Alex Szostak

Personal information
- Born: 4 April 1986 (age 39) Keighley, West Yorkshire, England

Playing information
- Position: Second-row
Club
| Years | Team | Pld | T | G | FG | P |
| 2008–13 | Sheffield Eagles | 148 | 28 | 0 | 0 | 112 |
| 2014–17 | Workington Town | 34 | 1 | 0 | 0 | 4 |
|  | Total | 182 | 29 | 0 | 0 | 116 |
Representative
| Years | Team | Pld | T | G | FG | P |
| 2004–13 | Scotland | 17 | 1 | 0 | 0 | 4 |
- Source:

= Alex Szostak =

Scotland international rugby league footballer

Alex Szostak (born 4 April 1986) is a former Scotland international rugby league footballer who played as a forward for the Sheffield Eagles in the RFL Championship and Workington Town in Kingstone Press League 1.

==Background==
Szostak was born in Keighley, West Yorkshire, England.

==Career==
Szostak started his career with Bradford Bulls, and played for several seasons in the club's under-21 team.

He played at club level for Workington Town, as a .

Alex won two Championship titles with Sheffield in 2012 and 2013, before leaving the club to concentrate on his work commitments.

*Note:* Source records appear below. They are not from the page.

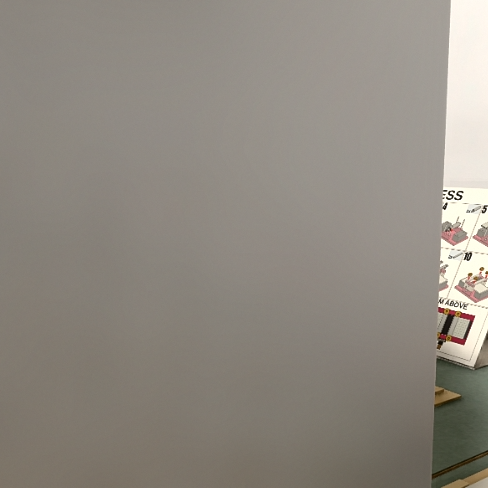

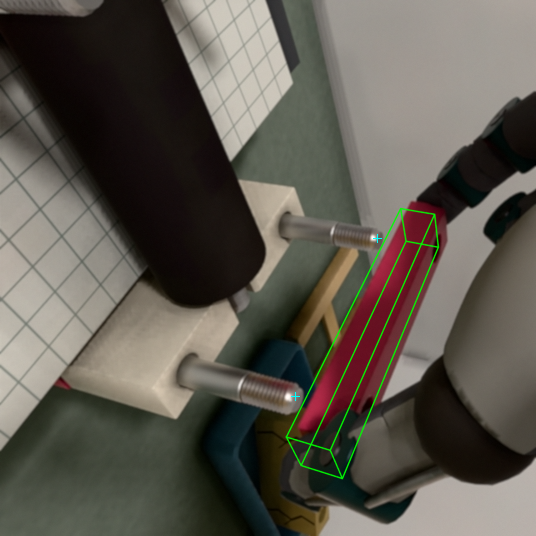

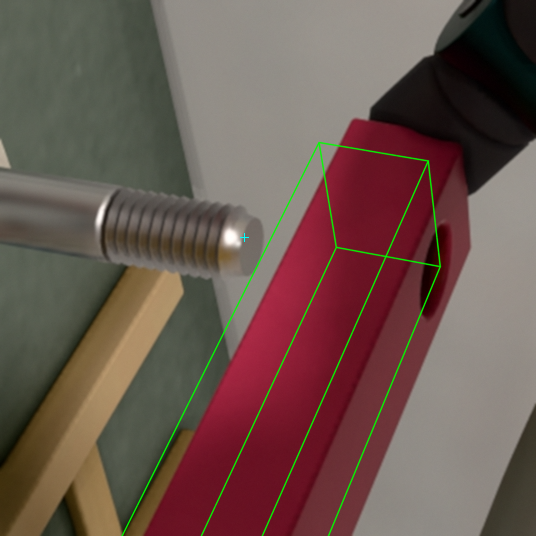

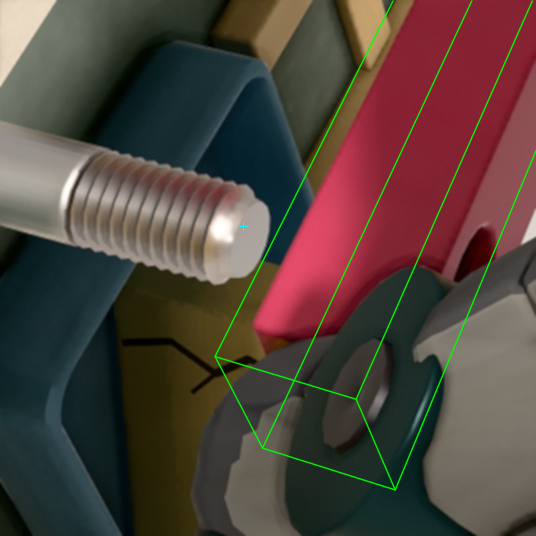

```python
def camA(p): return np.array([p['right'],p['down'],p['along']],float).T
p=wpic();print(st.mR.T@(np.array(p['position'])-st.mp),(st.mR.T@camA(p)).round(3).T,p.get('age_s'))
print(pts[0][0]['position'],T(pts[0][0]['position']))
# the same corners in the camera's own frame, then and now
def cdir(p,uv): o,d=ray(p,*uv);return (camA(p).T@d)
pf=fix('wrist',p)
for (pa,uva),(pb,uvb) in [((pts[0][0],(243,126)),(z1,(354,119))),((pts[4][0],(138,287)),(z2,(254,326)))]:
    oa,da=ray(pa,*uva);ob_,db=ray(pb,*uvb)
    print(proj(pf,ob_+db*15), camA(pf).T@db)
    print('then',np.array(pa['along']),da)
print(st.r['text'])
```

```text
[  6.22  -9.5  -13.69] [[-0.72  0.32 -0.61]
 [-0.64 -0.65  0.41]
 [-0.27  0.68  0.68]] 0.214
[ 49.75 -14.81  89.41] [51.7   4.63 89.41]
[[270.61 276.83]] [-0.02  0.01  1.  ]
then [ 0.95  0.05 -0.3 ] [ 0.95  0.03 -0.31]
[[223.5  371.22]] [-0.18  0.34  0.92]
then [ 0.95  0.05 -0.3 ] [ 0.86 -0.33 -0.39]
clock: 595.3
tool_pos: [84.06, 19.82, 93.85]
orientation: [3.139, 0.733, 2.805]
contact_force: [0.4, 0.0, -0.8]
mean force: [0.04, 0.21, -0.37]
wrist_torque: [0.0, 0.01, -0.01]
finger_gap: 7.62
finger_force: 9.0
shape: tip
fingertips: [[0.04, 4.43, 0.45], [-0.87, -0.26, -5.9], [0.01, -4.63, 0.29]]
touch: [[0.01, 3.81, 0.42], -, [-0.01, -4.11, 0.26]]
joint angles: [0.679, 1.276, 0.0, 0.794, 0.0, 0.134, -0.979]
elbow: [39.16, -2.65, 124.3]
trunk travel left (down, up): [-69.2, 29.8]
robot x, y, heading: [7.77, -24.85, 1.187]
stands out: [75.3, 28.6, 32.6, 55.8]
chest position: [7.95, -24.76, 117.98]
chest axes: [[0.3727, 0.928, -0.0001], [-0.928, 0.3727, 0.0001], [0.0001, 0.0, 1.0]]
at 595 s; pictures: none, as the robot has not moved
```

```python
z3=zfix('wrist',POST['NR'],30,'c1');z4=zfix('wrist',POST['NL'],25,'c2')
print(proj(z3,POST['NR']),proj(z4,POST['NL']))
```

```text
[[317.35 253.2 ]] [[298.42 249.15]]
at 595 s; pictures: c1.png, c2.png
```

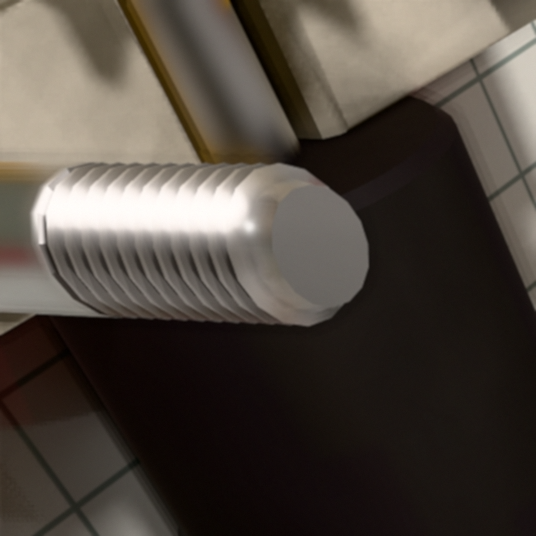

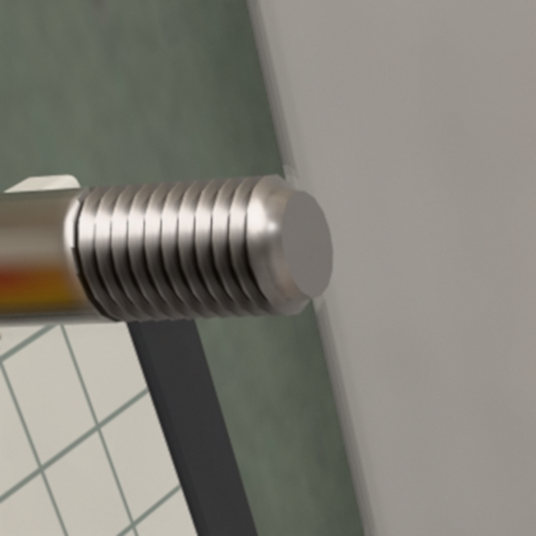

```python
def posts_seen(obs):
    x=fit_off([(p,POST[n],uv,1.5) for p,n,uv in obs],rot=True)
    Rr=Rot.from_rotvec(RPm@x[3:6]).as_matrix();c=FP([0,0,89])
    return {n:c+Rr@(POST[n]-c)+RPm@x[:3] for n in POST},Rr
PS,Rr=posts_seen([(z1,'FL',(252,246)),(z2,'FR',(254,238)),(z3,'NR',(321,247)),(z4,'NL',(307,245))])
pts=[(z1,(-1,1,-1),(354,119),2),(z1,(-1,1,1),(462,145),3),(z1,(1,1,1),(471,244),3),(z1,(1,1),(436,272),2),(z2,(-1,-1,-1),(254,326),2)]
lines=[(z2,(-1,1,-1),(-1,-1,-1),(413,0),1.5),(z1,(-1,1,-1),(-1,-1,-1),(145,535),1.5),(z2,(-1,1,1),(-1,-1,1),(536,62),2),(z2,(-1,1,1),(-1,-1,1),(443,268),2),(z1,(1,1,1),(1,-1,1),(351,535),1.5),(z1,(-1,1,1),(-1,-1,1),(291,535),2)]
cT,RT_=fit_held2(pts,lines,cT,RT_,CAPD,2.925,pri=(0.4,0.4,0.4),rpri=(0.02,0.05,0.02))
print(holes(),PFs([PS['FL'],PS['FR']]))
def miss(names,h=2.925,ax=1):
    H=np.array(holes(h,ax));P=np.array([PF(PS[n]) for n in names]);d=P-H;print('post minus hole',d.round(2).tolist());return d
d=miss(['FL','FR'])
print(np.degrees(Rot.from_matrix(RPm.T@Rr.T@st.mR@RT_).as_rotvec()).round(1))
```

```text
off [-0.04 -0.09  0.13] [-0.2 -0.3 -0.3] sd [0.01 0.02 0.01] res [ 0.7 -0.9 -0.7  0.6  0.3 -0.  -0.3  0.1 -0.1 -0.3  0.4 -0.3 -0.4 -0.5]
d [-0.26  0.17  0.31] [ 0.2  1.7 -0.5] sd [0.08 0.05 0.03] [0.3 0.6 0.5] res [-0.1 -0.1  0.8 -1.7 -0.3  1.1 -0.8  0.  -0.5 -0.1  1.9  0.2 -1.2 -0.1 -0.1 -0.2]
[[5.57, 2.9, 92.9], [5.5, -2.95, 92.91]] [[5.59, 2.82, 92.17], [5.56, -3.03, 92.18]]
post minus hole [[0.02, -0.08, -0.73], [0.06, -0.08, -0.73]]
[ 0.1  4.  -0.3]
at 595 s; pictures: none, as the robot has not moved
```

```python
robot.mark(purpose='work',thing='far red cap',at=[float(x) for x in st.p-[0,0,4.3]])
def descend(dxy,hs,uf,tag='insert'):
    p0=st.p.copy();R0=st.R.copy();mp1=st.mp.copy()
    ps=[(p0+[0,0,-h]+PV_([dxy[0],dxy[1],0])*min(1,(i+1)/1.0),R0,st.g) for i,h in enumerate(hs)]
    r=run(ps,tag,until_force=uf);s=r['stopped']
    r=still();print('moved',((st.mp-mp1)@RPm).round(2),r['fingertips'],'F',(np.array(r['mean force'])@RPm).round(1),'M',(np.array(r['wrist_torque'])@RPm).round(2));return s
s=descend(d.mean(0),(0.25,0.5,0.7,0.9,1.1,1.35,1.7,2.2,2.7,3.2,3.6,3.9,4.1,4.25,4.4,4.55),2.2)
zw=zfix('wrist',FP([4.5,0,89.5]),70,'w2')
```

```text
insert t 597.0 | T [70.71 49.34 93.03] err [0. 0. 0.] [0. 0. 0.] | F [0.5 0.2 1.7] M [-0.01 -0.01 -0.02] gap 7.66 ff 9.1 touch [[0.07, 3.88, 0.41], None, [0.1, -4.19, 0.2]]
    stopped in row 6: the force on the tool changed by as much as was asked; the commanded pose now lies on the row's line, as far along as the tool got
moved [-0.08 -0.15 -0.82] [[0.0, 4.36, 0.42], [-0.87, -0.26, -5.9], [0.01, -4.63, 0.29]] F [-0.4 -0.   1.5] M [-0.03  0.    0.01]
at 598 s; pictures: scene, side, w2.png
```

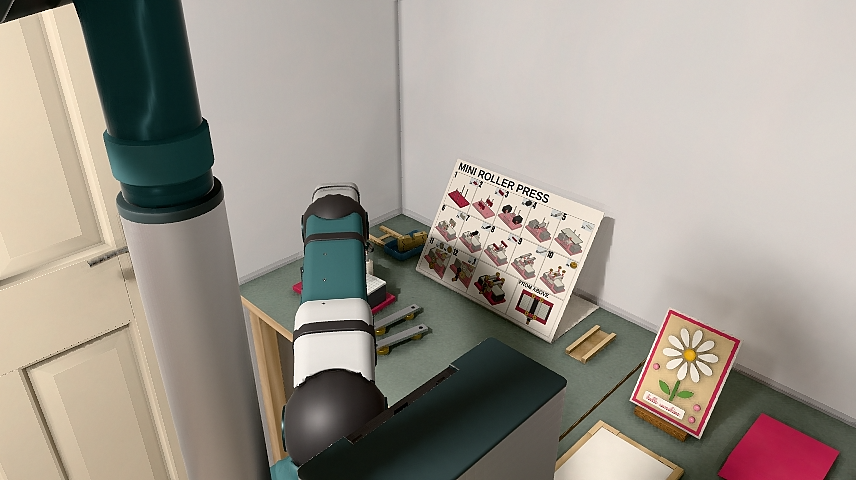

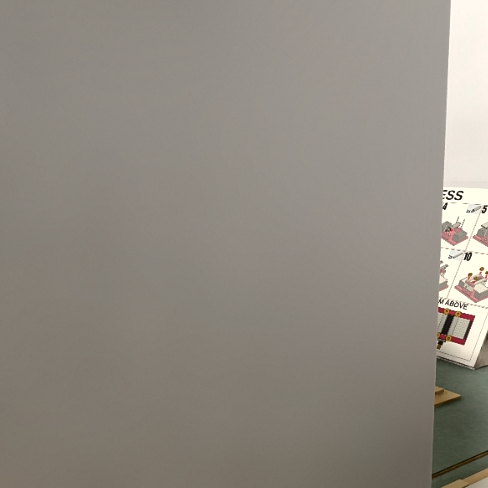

Szostak signed with Workington Town for the 2014 season but sustained a knee injury during a match against Whitehaven, which kept him out of the remaining games of the 2014 and start of the 2015 season.

In June 2015 Szostak signed again with Workington Town for the remaining games of the 2015 season. Szostak made his 2nd début for Workington Town against London Broncos on Sunday, 19 July, at Derwent Park.